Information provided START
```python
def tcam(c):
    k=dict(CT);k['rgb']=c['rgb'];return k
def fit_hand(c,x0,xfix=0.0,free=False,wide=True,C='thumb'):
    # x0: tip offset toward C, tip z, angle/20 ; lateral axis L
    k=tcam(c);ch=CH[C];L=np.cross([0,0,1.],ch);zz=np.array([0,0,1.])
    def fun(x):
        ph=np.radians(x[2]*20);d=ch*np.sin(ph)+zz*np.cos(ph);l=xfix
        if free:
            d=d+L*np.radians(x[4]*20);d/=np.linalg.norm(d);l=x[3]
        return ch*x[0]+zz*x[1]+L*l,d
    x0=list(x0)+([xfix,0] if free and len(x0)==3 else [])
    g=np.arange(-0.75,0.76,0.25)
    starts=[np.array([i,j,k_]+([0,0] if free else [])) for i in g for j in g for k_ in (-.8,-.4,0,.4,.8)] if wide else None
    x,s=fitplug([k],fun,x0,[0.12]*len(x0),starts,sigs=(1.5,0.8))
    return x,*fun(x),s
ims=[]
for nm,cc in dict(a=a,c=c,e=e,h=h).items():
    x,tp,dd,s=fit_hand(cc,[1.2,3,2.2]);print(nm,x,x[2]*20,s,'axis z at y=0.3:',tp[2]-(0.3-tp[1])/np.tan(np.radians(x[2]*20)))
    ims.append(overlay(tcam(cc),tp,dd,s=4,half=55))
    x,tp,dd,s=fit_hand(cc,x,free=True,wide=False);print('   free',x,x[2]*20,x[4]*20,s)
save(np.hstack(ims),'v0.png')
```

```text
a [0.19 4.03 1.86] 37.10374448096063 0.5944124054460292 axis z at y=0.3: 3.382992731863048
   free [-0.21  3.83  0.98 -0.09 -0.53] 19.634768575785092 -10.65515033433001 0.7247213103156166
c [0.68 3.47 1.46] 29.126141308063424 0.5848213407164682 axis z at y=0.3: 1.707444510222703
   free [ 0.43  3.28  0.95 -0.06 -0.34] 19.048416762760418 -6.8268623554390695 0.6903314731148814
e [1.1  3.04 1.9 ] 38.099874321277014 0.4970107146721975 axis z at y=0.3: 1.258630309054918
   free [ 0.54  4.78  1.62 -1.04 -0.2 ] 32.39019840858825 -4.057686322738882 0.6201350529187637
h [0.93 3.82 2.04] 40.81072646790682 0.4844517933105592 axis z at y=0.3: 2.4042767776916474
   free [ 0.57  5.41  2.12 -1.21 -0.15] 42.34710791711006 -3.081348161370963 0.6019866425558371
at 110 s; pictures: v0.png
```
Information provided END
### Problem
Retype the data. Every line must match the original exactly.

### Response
```python
def tcam(c):
    k=dict(CT);k['rgb']=c['rgb'];return k
def fit_hand(c,x0,xfix=0.0,free=False,wide=True,C='thumb'):
    # x0: tip offset toward C, tip z, angle/20 ; lateral axis L
    k=tcam(c);ch=CH[C];L=np.cross([0,0,1.],ch);zz=np.array([0,0,1.])
    def fun(x):
        ph=np.radians(x[2]*20);d=ch*np.sin(ph)+zz*np.cos(ph);l=xfix
        if free:
            d=d+L*np.radians(x[4]*20);d/=np.linalg.norm(d);l=x[3]
        return ch*x[0]+zz*x[1]+L*l,d
    x0=list(x0)+([xfix,0] if free and len(x0)==3 else [])
    g=np.arange(-0.75,0.76,0.25)
    starts=[np.array([i,j,k_]+([0,0] if free else [])) for i in g for j in g for k_ in (-.8,-.4,0,.4,.8)] if wide else None
    x,s=fitplug([k],fun,x0,[0.12]*len(x0),starts,sigs=(1.5,0.8))
    return x,*fun(x),s
ims=[]
for nm,cc in dict(a=a,c=c,e=e,h=h).items():
    x,tp,dd,s=fit_hand(cc,[1.2,3,2.2]);print(nm,x,x[2]*20,s,'axis z at y=0.3:',tp[2]-(0.3-tp[1])/np.tan(np.radians(x[2]*20)))
    ims.append(overlay(tcam(cc),tp,dd,s=4,half=55))
    x,tp,dd,s=fit_hand(cc,x,free=True,wide=False);print('   free',x,x[2]*20,x[4]*20,s)
save(np.hstack(ims),'v0.png')
```

```text
a [0.19 4.03 1.86] 37.10374448096063 0.5944124054460292 axis z at y=0.3: 3.382992731863048
   free [-0.21  3.83  0.98 -0.09 -0.53] 19.634768575785092 -10.65515033433001 0.7247213103156166
c [0.68 3.47 1.46] 29.126141308063424 0.5848213407164682 axis z at y=0.3: 1.707444510222703
   free [ 0.43  3.28  0.95 -0.06 -0.34] 19.048416762760418 -6.8268623554390695 0.6903314731148814
e [1.1  3.04 1.9 ] 38.099874321277014 0.4970107146721975 axis z at y=0.3: 1.258630309054918
   free [ 0.54  4.78  1.62 -1.04 -0.2 ] 32.39019840858825 -4.057686322738882 0.6201350529187637
h [0.93 3.82 2.04] 40.81072646790682 0.4844517933105592 axis z at y=0.3: 2.4042767776916474
   free [ 0.57  5.41  2.12 -1.21 -0.15] 42.34710791711006 -3.081348161370963 0.6019866425558371
at 110 s; pictures: v0.png
```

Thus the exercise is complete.